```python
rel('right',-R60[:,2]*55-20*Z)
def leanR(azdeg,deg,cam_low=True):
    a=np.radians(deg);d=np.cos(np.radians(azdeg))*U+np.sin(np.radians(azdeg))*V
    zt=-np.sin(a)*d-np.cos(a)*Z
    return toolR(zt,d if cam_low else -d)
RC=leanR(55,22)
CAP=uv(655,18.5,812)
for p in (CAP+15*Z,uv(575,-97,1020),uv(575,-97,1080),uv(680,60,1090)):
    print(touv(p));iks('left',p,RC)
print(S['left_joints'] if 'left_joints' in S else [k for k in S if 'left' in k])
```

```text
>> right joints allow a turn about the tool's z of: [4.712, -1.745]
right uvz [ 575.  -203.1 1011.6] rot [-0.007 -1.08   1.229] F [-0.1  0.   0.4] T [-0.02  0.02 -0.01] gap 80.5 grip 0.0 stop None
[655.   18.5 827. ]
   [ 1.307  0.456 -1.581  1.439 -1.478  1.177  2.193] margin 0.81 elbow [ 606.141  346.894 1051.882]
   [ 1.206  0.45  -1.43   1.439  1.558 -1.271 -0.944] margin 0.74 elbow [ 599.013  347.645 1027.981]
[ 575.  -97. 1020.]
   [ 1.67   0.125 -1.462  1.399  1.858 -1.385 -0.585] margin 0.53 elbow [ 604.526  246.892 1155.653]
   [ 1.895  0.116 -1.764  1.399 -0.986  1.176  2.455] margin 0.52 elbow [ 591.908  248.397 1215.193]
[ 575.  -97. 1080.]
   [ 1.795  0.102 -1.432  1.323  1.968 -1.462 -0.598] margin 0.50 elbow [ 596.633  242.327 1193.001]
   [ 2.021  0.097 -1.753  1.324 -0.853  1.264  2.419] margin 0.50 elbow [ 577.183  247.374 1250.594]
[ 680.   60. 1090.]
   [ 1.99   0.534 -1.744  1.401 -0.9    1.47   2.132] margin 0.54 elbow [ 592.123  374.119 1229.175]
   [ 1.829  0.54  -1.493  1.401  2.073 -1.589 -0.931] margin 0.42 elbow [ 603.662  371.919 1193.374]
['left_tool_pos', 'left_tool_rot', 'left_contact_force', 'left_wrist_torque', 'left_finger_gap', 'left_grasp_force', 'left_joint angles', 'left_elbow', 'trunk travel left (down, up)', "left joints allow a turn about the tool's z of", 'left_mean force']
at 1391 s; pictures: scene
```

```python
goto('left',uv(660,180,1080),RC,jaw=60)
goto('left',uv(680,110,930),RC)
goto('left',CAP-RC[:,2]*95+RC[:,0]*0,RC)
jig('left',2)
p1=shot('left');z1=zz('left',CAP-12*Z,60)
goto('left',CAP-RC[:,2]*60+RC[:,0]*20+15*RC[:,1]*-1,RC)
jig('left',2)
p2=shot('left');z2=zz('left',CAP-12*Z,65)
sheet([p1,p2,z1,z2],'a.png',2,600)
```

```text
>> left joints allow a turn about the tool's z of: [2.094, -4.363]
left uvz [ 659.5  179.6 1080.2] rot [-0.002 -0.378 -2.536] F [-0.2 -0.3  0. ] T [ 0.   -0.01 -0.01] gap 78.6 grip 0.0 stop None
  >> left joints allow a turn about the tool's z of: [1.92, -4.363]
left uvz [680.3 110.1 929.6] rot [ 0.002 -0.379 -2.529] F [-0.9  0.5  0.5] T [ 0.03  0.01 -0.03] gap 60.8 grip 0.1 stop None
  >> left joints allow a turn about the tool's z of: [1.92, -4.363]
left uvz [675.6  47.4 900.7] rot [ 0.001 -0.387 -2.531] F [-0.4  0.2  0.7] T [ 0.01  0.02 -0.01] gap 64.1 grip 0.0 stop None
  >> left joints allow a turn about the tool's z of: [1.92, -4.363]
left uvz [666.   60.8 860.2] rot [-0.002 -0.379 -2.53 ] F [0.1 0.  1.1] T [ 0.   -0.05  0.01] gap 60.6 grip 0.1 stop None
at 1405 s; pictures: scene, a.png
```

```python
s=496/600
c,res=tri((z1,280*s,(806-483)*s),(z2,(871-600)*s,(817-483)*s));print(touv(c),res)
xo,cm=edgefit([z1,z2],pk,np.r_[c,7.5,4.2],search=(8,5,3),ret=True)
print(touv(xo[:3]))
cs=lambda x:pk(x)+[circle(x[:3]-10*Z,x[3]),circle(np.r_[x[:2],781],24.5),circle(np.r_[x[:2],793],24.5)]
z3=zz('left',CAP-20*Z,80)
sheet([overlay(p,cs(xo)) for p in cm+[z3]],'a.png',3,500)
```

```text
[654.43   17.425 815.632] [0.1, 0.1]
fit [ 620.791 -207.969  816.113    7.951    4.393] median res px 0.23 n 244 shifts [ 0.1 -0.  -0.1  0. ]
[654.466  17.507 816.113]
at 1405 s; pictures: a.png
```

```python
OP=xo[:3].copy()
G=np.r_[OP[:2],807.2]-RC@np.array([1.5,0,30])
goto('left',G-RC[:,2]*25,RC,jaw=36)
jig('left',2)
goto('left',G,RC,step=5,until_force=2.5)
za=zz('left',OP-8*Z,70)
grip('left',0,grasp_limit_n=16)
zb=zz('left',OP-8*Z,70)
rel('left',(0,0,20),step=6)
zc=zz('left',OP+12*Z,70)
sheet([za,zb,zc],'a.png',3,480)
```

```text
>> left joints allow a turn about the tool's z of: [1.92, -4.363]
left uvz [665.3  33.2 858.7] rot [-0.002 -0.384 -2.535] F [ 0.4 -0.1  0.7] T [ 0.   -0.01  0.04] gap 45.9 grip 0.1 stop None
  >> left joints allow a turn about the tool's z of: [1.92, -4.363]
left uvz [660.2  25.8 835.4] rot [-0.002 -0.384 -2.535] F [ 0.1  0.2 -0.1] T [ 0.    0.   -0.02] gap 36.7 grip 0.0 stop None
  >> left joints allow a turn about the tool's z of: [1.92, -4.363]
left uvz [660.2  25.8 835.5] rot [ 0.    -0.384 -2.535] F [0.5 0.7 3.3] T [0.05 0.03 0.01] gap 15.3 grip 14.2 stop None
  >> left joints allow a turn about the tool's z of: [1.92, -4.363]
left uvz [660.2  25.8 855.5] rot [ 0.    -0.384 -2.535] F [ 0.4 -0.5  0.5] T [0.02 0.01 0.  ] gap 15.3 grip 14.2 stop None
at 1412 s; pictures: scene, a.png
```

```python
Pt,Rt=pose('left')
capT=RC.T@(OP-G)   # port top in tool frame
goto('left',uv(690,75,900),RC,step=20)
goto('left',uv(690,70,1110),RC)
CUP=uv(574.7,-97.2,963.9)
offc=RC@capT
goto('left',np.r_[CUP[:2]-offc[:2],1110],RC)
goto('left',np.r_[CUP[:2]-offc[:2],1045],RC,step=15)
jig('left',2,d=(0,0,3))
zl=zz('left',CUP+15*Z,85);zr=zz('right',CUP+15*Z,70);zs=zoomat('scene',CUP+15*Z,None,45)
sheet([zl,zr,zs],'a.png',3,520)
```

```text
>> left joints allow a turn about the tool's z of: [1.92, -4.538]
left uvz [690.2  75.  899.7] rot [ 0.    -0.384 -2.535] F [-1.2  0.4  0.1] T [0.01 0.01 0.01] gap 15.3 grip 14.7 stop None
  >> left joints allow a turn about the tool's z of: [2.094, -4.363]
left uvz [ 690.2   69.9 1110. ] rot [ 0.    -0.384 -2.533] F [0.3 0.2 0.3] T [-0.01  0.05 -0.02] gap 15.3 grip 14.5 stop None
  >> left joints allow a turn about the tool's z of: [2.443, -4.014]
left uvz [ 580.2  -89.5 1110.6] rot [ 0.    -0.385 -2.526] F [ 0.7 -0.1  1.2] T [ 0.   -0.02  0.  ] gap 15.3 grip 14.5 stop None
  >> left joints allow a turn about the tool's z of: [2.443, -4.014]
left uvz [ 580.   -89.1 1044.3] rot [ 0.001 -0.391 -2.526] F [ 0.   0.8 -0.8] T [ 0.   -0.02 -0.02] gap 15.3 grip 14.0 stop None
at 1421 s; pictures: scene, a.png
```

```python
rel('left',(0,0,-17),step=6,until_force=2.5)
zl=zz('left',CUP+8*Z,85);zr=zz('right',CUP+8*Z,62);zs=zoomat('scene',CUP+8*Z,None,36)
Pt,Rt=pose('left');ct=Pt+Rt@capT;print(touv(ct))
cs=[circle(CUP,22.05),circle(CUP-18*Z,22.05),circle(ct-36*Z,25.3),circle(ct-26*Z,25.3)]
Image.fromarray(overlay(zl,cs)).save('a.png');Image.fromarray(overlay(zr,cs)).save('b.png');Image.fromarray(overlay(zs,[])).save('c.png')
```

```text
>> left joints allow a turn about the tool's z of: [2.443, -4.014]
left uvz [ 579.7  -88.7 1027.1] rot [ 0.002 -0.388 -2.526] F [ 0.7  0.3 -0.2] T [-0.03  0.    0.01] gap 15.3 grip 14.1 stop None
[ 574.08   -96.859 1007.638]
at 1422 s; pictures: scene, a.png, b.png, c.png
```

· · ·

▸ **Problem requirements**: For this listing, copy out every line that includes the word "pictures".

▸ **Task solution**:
at 1391 s; pictures: scene
at 1405 s; pictures: scene, a.png
at 1405 s; pictures: a.png
at 1412 s; pictures: scene, a.png
at 1421 s; pictures: scene, a.png
at 1422 s; pictures: scene, a.png, b.png, c.png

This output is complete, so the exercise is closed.